Um diretor financeiro para uma casa de turismo reúne os dados econômicos do alojamento, analisa sua rentabilidade e ajuda a transformá-los em decisões.

Publicado: 19 de setembro de 2026Leitura: 8 mindiretor financeiroCFOrentabilidadegestão financeiraaluguel turísticocasa turismogestoresdecisões
Análise Gatavia

Uma casa de turismo pode gerar dezenas de milhares de euros por ano e, no entanto, ser gerida financeiramente com pouco mais do que uma planilha, vários extratos bancários e os dados que mostram o Airbnb ou o Booking.

O problema é que saber quantas reservas você tem não significa saber como seu negócio funciona.

Um diretor financeiro para uma casa de turismo serve precisamente para responder a outro tipo de perguntas:

  • Quanto estou realmente ganhando?
  • Onde estou perdendo dinheiro?
  • O que está piorando?
  • O que eu deveria mudar?
  • O que posso fazer para ganhar mais ou gastar melhor?

A resposta curta

Um diretor financeiro para uma casa de turismo é um sistema que reúne os dados econômicos do alojamento, analisa sua rentabilidade e os transforma em decisões.

Não se limita a mostrar receitas e despesas.

Deve ajudar a entender:

  • quanto a casa realmente ganha;
  • quanto custa mantê-la;
  • quais reservas deixam mais margem;
  • quais despesas estão crescendo;
  • que dinheiro falta a receber;
  • como evolui a rentabilidade;
  • o que deve ser corrigido;
  • e que oportunidades existem para melhorar o resultado.

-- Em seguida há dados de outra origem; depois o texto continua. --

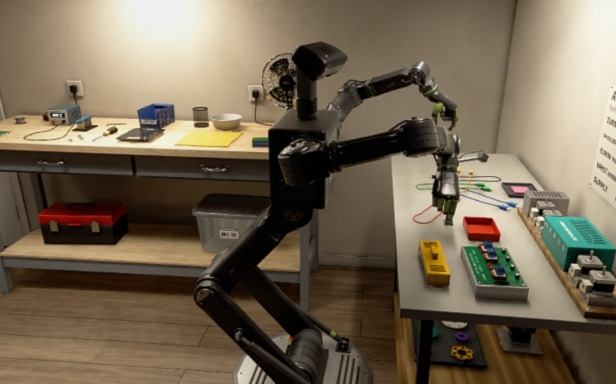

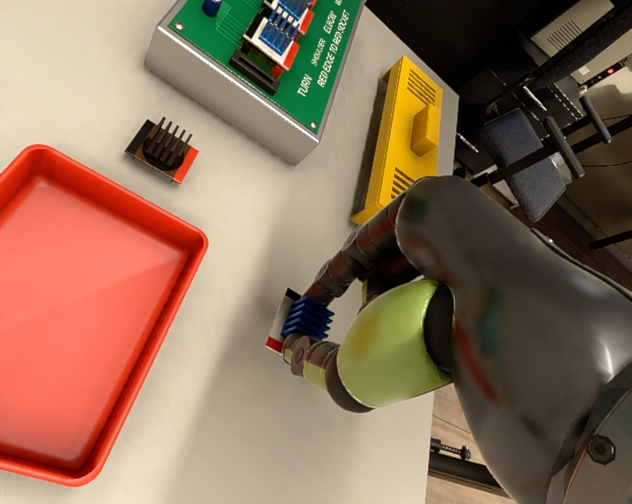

Um painel mostra dados; um diretor financeiro ajuda a decidir o que fazer com eles.

Por que uma casa de turismo precisa de análise financeira?

Porque uma casa de turismo é também uma pequena unidade econômica.

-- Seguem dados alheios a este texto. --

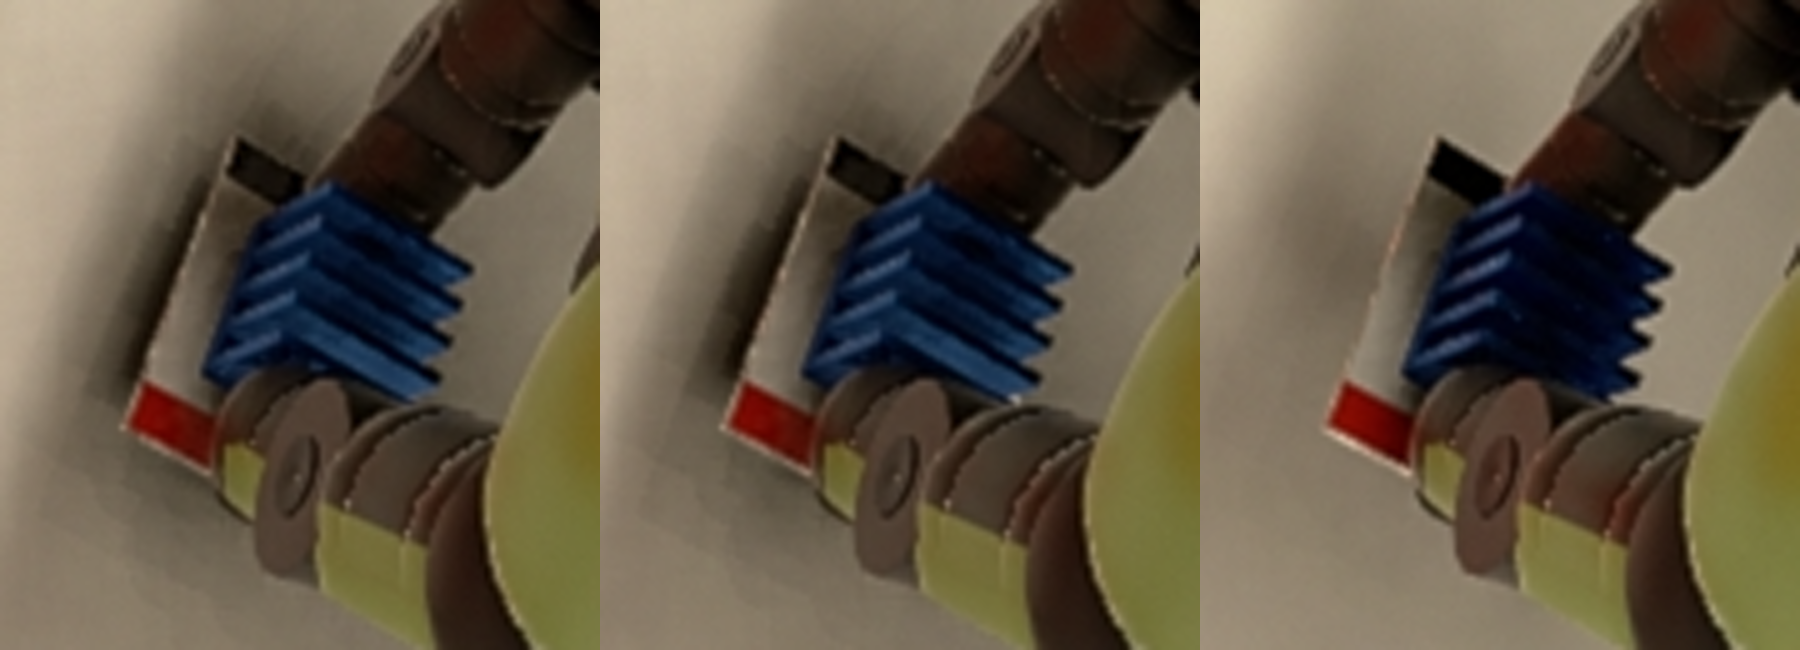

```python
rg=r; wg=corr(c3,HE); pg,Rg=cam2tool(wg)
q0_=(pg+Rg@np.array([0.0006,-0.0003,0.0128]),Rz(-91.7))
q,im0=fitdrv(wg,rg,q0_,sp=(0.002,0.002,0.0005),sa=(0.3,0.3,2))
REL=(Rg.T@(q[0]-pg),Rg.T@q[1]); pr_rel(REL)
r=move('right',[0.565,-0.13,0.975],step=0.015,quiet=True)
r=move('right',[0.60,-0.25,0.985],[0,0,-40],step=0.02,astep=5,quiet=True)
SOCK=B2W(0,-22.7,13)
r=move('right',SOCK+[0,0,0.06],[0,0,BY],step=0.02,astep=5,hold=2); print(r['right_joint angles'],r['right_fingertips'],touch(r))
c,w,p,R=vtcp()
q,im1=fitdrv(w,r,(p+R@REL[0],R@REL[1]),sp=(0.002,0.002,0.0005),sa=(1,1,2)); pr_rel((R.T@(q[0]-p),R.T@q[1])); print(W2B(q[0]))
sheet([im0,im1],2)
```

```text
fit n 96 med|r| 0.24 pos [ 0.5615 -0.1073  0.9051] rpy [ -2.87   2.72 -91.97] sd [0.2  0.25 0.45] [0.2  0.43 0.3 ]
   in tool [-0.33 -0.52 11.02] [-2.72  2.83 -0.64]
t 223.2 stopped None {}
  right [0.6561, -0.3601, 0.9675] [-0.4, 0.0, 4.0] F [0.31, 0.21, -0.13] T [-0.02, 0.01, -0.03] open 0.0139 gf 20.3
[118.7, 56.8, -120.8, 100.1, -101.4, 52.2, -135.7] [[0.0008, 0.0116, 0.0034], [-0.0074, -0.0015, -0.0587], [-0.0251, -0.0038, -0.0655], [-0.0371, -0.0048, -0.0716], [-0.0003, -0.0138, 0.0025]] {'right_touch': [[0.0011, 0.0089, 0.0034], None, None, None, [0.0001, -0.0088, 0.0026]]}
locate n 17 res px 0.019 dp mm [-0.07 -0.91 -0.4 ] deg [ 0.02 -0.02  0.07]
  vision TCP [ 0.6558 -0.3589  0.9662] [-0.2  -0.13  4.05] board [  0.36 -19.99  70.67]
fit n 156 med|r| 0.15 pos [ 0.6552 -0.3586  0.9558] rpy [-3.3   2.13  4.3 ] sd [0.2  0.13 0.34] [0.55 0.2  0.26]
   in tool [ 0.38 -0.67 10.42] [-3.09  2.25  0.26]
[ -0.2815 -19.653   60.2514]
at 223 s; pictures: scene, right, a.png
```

Tem receitas, custos, clientes, fornecedores, comissões, investimentos, obrigações fiscais e períodos de alta e baixa demanda.

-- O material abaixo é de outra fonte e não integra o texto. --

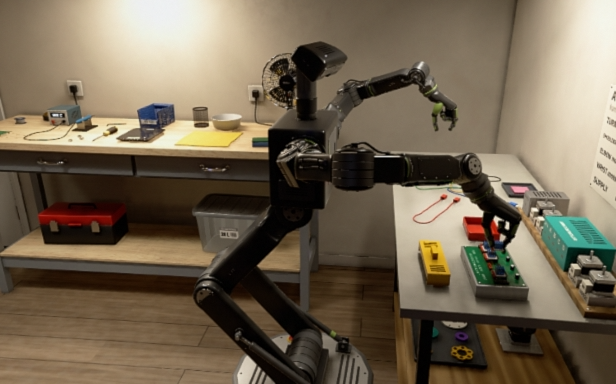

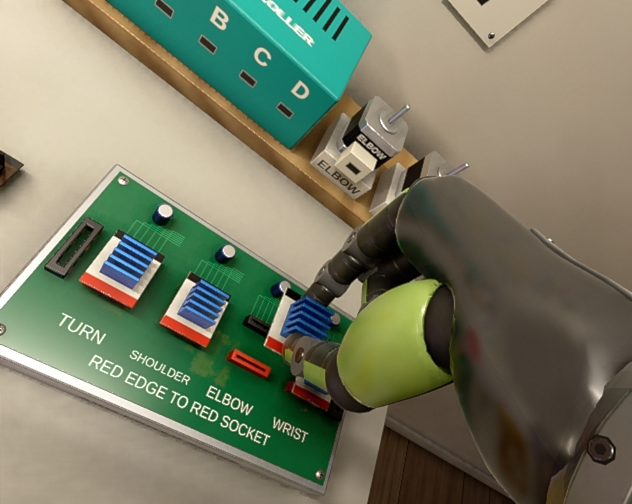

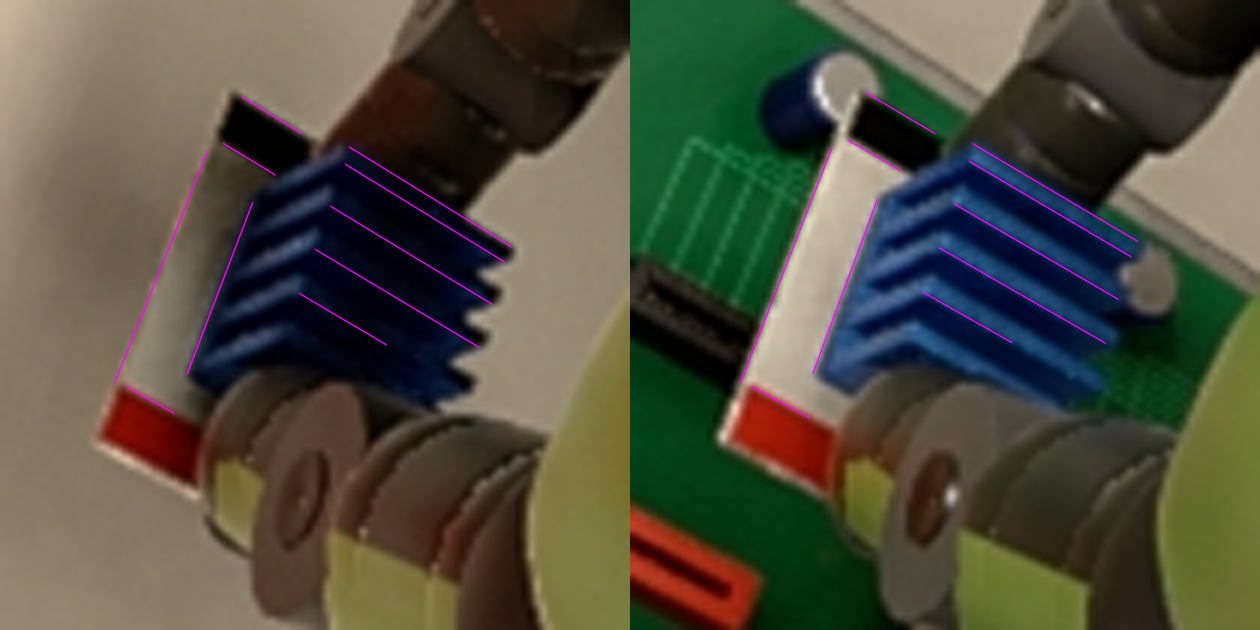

Também tem decisões que afetam diretamente sua rentabilidade: aumentar ou diminuir o preço de uma noite, aceitar uma estadia de dois dias, manter uma promoção, mudar uma política de cancelamento, contratar uma empresa de limpeza, investir em uma melhoria, abrir mais datas ou mudar o canal de comercialização.

Todas essas decisões têm consequências econômicas.

O que normalmente faz um diretor financeiro em uma empresa

Em uma empresa, o diretor financeiro não se limita a registrar faturas.

Analisa o que está acontecendo com o dinheiro. Controla receitas e custos. Compara resultados. Detecta desvios. Prepara previsões. Avalia investimentos. Identifica riscos. E ajuda a decidir o que deve ser feito a seguir.

Aplicar essa mesma lógica a uma casa de turismo significa passar de:

“Faturei 4.000 € este mês”

para:

“Faturei 4.000 €, gerei 2.350 € de resultado, minha margem caiu seis pontos e a principal causa foi o aumento de custos e a redução da estadia média.”

A segunda informação permite tomar decisões.

Não é a mesma coisa que um PMS

Um PMS é fundamental para gerenciar a operação dos alojamentos.

Pode ajudar a controlar reservas, disponibilidade, calendários, hóspedes, comunicações, tarefas e canais.

Mas sua função principal é gerenciar a operação.

Um diretor financeiro responde principalmente a outra pergunta:

Como o negócio está funcionando economicamente?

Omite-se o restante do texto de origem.